The scouts embarked on a cleanup behind the Long Island Rail Road station and its parking lot. The goal was to collect trash and make the area look more inviting for visitors and neighbors. Planters sit all along the municipal parking lot by the station, and the Girl Scouts were tasked with replanting them.

“The girls cleaned out the planters, replanted new flowers in the pots and then ‘adopted’ the pots,” said Jen Muschett, the service unit volunteer manager for the troops in Baldwin. “And so they’re doing a continual watering and maintaining throughout the rest of the season, as well as garbage pickups in the municipal parking lot along the back of the Long Island Rail Road station.”

According to Muschett, some troop members walked up and down the entire Brooklyn Avenue side of the LIRR tracks, with some of them picking up garbage by the planters themselves and filling four garbage bags.

“I was excited about this event,” Muschett said.

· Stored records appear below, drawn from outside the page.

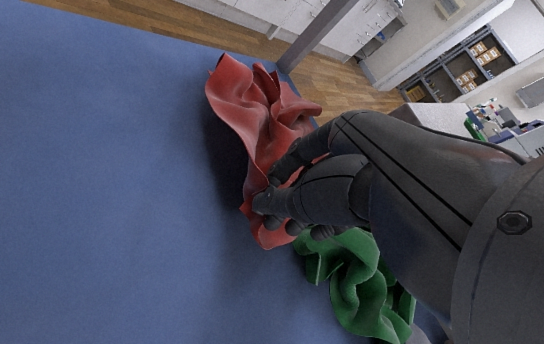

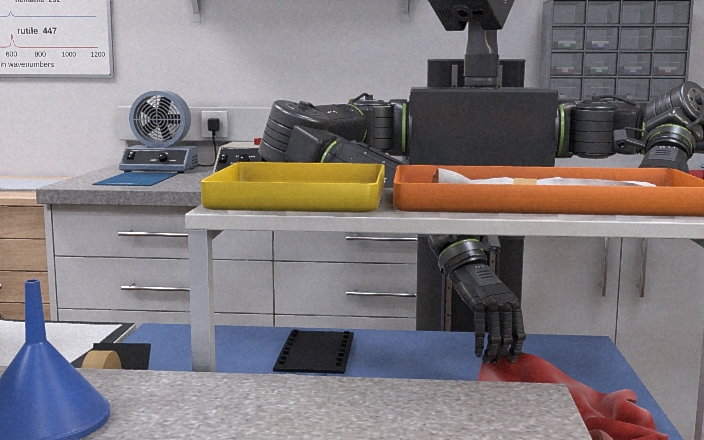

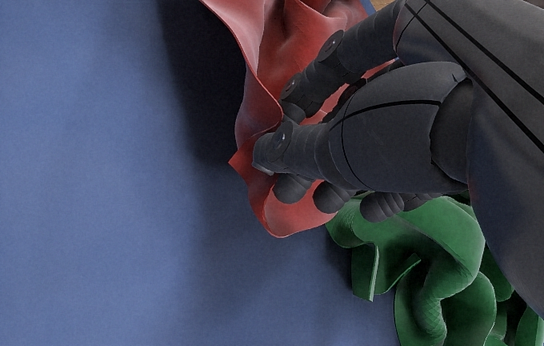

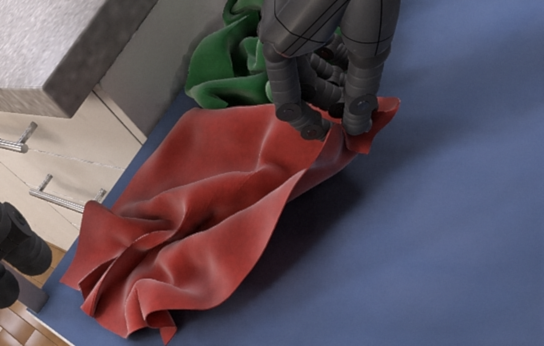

“I’m happy that we had a wide range of ages. We had girls as young as kindergarten, up through girls in seventh grade.”

Muschett said it was important to draw a wide age-range of girls to the clean up.

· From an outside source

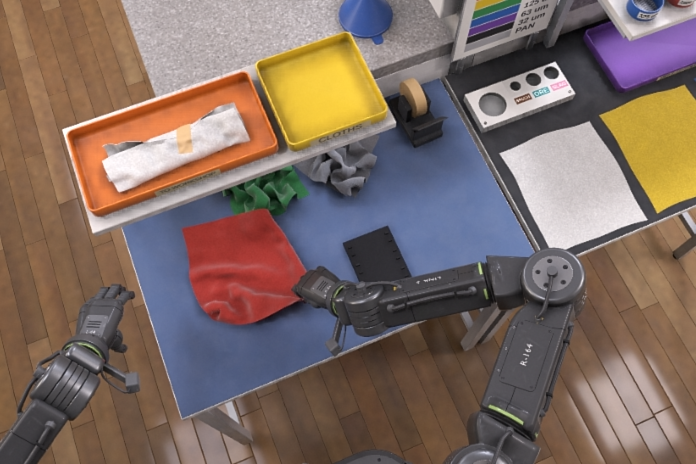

Some of the older girls were helping the younger girls with different tasks and activities, which, she said, is one of the main points of the Girl Scouts.

“The whole premise of Girl Scouts is teaching girls to be leaders and to empower them,” Muschett said.

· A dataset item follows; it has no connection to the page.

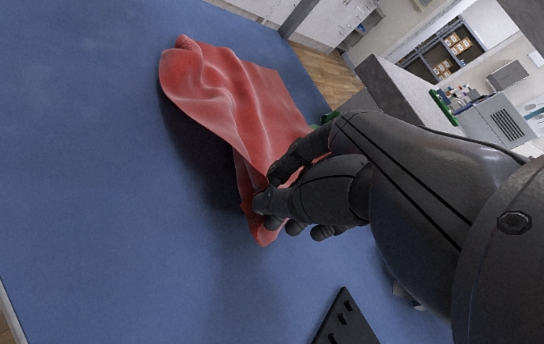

“And the best way for them to do this is to work with each other. So the older girls at events like this one have an opportunity to be those role models to younger girls and show them how to act, how to coordinate and to teach them.”

Muschett also stressed the importance of keeping Baldwin clean for community members and visitors. She added that many people leave it to the town workers and sanitation crews to clean everything around them. Muschett said she wants people to take ownership of the trash they leave behind.

“If your own community doesn’t take pride and doesn’t take ownership of some of the trash, then how can you leave everybody else to clean up after you?” Muschett said.

“Planting a few flowers may not seem like a lot, but everybody who comes off the train gets to see all of this and you know what? A flower can put a smile on someone’s face and make their day.”

Along with planting the flowers, the girls decorated a garden pick that goes in the planter.

According to Muschett, some of the picks have a hedgehog on them or a snail and the Girl Scouts colored them in. Muschett said that in addition to the commuters coming off the train, these planters put a smile on the girls’ faces as well.

This year, the Girl Scouts’ goal is to partner with more community organizations, and Muschett said she hopes that, by doing this, the Girl Scouts take pride in the Baldwin community.

The May 21 event launched the Girl Scouts’ partnership with the Baldwin Civic Association.

Muschett said her job is to help manage, as well as “orchestrate” and coordinate, different activities for Baldwin’s 15 Girl Scout troops, which have a total of about 150 girls.

“It’s great that the Girl Scouts earn badges and it’s great that they go on trips and sell cookies, but the most important thing is having that community and that partnership with our area,” Muschett said.